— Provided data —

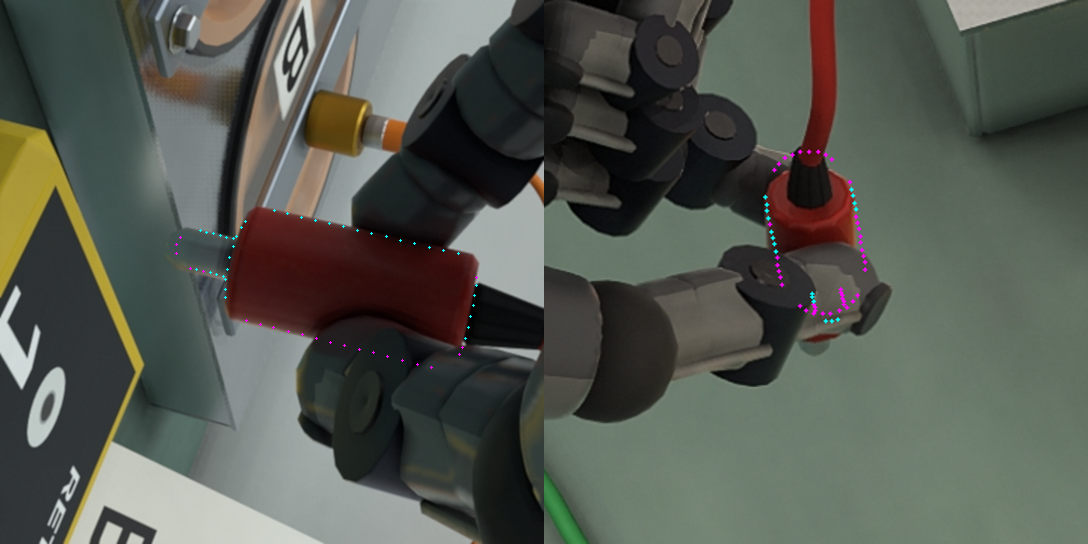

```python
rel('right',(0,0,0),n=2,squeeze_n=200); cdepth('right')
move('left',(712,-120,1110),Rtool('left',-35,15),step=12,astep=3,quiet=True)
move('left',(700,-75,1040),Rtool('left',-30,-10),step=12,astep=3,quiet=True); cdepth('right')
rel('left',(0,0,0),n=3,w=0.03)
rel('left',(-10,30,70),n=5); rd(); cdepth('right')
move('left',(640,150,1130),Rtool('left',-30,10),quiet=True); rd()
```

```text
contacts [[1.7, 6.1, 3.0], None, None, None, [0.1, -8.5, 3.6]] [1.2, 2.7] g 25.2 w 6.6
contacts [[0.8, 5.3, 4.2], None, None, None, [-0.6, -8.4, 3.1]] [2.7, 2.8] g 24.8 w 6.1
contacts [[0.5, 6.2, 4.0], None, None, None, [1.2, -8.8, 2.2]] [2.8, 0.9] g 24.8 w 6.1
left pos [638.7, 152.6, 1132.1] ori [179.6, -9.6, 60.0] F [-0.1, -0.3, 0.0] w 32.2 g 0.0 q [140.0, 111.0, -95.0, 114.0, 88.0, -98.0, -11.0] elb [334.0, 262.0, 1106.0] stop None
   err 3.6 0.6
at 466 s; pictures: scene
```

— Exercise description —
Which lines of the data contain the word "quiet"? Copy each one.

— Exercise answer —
move('left',(712,-120,1110),Rtool('left',-35,15),step=12,astep=3,quiet=True)
move('left',(700,-75,1040),Rtool('left',-30,-10),step=12,astep=3,quiet=True); cdepth('right')
move('left',(640,150,1130),Rtool('left',-30,10),quiet=True); rd()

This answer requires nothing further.